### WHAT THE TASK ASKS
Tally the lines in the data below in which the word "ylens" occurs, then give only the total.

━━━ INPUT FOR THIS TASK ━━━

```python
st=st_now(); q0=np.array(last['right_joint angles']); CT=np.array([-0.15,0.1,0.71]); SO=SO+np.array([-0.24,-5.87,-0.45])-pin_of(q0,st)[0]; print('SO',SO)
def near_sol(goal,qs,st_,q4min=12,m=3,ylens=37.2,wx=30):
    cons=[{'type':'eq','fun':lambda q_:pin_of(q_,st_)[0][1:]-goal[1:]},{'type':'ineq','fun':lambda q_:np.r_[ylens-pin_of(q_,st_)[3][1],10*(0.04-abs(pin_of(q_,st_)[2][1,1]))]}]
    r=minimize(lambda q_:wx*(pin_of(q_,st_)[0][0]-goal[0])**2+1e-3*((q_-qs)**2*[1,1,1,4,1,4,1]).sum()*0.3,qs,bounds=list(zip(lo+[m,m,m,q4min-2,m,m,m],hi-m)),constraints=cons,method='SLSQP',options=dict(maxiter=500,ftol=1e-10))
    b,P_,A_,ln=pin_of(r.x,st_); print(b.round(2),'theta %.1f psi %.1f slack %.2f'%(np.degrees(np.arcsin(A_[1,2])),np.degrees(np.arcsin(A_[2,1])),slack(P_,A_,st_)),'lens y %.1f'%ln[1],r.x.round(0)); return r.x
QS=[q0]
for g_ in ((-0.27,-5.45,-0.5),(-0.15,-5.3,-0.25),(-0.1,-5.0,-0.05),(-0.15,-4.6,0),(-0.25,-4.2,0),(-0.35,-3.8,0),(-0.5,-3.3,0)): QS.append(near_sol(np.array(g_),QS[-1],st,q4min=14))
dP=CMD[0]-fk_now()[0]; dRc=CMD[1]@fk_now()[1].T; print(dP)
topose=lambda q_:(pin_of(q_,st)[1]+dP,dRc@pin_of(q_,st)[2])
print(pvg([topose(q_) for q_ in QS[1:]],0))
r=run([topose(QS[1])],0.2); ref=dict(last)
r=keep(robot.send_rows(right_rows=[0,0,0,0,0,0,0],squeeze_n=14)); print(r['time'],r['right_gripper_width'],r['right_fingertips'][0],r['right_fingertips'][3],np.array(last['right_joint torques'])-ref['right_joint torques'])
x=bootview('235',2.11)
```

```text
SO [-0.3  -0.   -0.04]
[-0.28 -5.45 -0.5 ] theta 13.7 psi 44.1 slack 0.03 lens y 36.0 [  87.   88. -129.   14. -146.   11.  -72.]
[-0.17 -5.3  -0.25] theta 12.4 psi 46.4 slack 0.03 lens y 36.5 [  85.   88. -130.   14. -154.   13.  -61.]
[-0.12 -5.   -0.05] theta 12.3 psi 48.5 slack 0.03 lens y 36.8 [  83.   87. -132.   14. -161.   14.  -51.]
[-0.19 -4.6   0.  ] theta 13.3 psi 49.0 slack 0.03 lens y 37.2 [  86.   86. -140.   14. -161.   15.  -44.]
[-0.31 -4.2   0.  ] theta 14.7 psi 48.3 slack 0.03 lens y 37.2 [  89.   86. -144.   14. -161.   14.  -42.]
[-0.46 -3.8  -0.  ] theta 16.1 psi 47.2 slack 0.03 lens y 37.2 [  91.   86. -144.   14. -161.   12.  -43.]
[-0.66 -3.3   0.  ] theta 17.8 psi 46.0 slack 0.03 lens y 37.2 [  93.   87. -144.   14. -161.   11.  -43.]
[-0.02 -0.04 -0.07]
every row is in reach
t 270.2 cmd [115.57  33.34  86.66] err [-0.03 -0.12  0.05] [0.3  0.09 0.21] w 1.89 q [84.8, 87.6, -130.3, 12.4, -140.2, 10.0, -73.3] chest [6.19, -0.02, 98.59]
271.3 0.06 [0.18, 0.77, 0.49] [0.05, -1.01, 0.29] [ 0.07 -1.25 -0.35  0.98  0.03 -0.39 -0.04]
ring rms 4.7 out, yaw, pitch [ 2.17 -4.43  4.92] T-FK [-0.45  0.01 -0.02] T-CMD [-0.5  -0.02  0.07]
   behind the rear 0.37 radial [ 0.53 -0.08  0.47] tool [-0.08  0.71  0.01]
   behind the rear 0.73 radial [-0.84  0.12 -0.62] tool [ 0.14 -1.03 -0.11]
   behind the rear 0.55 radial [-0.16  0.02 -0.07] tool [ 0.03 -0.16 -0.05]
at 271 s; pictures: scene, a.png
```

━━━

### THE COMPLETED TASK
2